人は五感を使ってさまざまなものを知覚している。その中でも動作に関わるのは視覚と聴覚、そして触覚だ。テレビで放送中の番組や録画した番組を見ること、ライブで音楽を聴くことや録音された音楽を聴くこと――「視覚(=見る)」と「聴覚(=聴く)」については、それを保存したり、遠隔地に伝えるといった技術はすでに実現している。

 ところが、「触覚(=触る)」ついては、保存したり、遠隔地に伝える技術が実用化に至っておらず、感覚技術最後の「ブルーオーシャン」とも言われ、産業界でも熱い期待がもたれている。慶應義塾大学理工学部システムデザイン工学科 助教の野崎貴裕氏がTREND EXPO TOKYO 2017に登壇。「触る」技術についてのこれからを語った。

慶應義塾大学理工学部システムデザイン工学科 助教 野崎貴裕氏
慶應義塾大学理工学部システムデザイン工学科 助教 野崎貴裕氏

 「現在、少子高齢化が進んでいます。若年労働力の減少や介護負担の増加、熟練技術者の喪失が起こっていく中で、人工的に労働力を創成していく必要があるんです」と、日本が抱える問題を改めて提言した野崎氏。

 そのうえで野崎氏は「どうやってこの問題を解決するか。その答えのひとつに必ず挙がるのがロボットです。しかし、現在のロボットではこういった問題を解決できません。例えば工場で使われているロボット。これらは『位置の制御』で成り立っています」と話し、ロボットに期待を寄せつつも、現状では解決策にならないことを示唆した。

 ここで問題となった「位置の制御」とは、例えば直径5cmの物体をロボットが持つ場合は、あらかじめアームが閉じる幅を5cmと覚えさせる必要があるということ。仮に直径6cmの物体を置いた場合は、機械か物体が壊れるという欠点がある。そのため、人の代替を務めるためにはロボットを位置の制御でコントロールするだけでは成り立たない。

 ここまで語ったうえで、野崎氏は人の腕の形をした装置を実際に公開した。

 「このロボットの説明にあたり、まずはこの映像を見てください。この装置でブルーベリーをつかんでいる映像です。従来のロボットではブルーベリーを持てないか潰してしまいますが、このロボットは潰さずに優しくつかんでいることが分かります」

 昨年開発されたこのロボットは、コントローラーで操作し、ロボットが物体をつかんだ瞬間に、その硬さをコントローラーに伝える。

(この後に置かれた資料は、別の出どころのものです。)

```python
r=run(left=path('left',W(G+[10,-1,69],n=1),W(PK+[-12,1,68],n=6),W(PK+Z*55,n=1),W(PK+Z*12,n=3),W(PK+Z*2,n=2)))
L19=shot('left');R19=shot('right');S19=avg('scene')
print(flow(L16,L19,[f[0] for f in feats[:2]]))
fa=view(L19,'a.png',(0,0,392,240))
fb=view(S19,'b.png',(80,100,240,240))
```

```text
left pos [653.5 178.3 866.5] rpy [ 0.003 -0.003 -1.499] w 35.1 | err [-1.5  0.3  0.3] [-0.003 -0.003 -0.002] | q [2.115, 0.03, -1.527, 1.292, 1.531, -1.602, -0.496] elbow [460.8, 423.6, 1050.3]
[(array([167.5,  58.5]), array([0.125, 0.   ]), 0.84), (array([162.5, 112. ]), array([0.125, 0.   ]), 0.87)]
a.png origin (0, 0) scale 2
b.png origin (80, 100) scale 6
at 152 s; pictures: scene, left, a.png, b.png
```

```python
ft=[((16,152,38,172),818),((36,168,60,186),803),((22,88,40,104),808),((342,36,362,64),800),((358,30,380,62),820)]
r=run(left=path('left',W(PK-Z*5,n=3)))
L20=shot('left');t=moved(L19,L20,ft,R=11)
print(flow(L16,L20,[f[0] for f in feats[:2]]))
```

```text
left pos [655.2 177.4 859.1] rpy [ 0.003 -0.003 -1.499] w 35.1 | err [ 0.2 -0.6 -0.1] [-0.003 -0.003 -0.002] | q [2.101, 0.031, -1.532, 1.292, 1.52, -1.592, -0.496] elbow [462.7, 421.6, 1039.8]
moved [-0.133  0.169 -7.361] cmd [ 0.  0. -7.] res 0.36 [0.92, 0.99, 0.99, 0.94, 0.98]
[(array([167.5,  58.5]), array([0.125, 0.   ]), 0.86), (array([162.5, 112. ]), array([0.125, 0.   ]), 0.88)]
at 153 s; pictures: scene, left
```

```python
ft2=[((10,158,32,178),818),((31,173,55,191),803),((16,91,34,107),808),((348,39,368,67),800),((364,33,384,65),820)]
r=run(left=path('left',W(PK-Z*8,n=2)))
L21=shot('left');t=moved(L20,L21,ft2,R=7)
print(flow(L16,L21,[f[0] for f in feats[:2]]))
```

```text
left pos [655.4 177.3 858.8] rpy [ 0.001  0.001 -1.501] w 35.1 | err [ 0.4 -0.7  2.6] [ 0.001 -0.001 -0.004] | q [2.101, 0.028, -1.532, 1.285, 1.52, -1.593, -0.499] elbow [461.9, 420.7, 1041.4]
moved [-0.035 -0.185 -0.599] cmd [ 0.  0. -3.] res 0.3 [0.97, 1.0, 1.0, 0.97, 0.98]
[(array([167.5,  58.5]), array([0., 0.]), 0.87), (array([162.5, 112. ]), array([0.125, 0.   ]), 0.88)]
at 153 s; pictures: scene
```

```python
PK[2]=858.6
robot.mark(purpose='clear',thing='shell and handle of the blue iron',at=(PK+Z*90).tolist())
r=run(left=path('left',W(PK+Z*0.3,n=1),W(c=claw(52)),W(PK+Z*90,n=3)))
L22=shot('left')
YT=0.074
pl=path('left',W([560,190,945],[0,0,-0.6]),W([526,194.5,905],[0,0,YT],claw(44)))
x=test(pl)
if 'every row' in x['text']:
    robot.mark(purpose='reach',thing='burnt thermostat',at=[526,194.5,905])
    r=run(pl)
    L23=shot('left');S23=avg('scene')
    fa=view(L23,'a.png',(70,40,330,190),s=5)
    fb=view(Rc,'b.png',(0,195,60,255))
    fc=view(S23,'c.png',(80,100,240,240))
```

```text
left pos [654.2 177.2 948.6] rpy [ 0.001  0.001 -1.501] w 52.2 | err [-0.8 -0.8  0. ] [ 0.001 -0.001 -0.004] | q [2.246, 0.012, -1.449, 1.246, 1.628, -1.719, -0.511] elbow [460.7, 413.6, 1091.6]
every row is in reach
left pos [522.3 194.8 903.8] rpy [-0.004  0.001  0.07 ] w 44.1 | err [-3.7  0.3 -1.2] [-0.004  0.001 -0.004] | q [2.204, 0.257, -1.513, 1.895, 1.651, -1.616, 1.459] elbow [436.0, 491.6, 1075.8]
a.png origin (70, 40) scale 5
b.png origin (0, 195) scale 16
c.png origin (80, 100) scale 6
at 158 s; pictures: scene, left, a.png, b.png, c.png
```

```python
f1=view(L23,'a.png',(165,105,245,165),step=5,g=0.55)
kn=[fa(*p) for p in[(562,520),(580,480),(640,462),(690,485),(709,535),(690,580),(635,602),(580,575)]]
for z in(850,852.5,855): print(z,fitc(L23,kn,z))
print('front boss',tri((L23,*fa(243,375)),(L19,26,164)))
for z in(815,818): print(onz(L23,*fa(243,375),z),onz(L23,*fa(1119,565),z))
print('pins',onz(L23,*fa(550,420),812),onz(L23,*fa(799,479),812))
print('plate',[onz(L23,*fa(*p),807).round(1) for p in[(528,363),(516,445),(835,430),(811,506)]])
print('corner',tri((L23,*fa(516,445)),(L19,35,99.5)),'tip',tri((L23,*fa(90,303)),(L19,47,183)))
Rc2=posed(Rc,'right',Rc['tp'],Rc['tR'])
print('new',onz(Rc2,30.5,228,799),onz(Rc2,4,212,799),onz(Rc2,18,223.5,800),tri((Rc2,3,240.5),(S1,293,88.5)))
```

 「スポンジをつかんだ際はそのボヨンとした感触が、アルミブロックであればカツンとした感触が(コントローラーに)伝わってきます。これを“力の伝達”といいます。また人間がコントローラーを持ち上げたときは、ロボットも上に位置を変える必要があります。これを“位置の追従”といいます。この両者が高精度に再現できるときに、“触覚の伝達”は成立します」

 それを具現化するのが、野崎氏を中心に開発された触覚を瞬時に伝えたり、保存したりする技術「リアルパブティクス」。そして野崎氏が取り出した人の腕の形をした装置こそが、リアルハプティクス技術を搭載した義手型ロボット「高性能パプティクス義手」だ。

 実際に、会場でもペットボトルをつかむ様子を披露。プラスチックを潰したり、落としたりすることなく、まるで人間が実際につかんでいるような柔軟さが伝わってきた。

義手型ロボット「高性能パプティクス義手」で、実際にペットボトルをつかうデモを披露した
義手型ロボット「高性能パプティクス義手」で、実際にペットボトルをつかうデモを披露した

約30社と共同開発開発するなど注目の技術に

 「感覚を伝える技術というのは冷戦時代から70年ほどの歴史がありますが、誰も成功することができませんでした。しかし、触る感覚を伝えることが可能になると、さまざまな産業に活用できます」と野崎氏。

 公演中に映像で映し出されたのは片腕を失くした女性。義手としてこの装置を装着し、コントローラーを足の指で扱うことで、ポテトチップスを割らないように移動させていた。

 こうしたケース以外にも、放射線環境、深海や高所など危険が伴う場所での繊細な作業、動作の記録を繰り返し行う作業に応用できるという。さらに、遠隔操作を利用して海外の医師による手術など、自宅にいながら遠方にあるものを触ったり、つかんだりしてその感触を体験するなど可能性は無限大だ。実際に、多種多様な企業、約30社と共同研究開発を行っている。

 企業と共同研究開発の成果も徐々に出始めている。例えば、農業関係の企業とは熟したみかんと傷んだみかんを硬さで選別、そして大きさを判断して箱に詰めるという、人間が行っていた作業ができるロボットを完成させた。

 さらに触覚技術の実用化に向けて「モーションリブ」というベンチャー企業を立ち上げた。力触覚技術をすぐに使えるチップも開発。公演終了後には、さまざまなメーカーや技術者などが野崎氏のもとへと行き挨拶を交わしており、この技術がどれだけの期待を背負っているのかがうかがえた。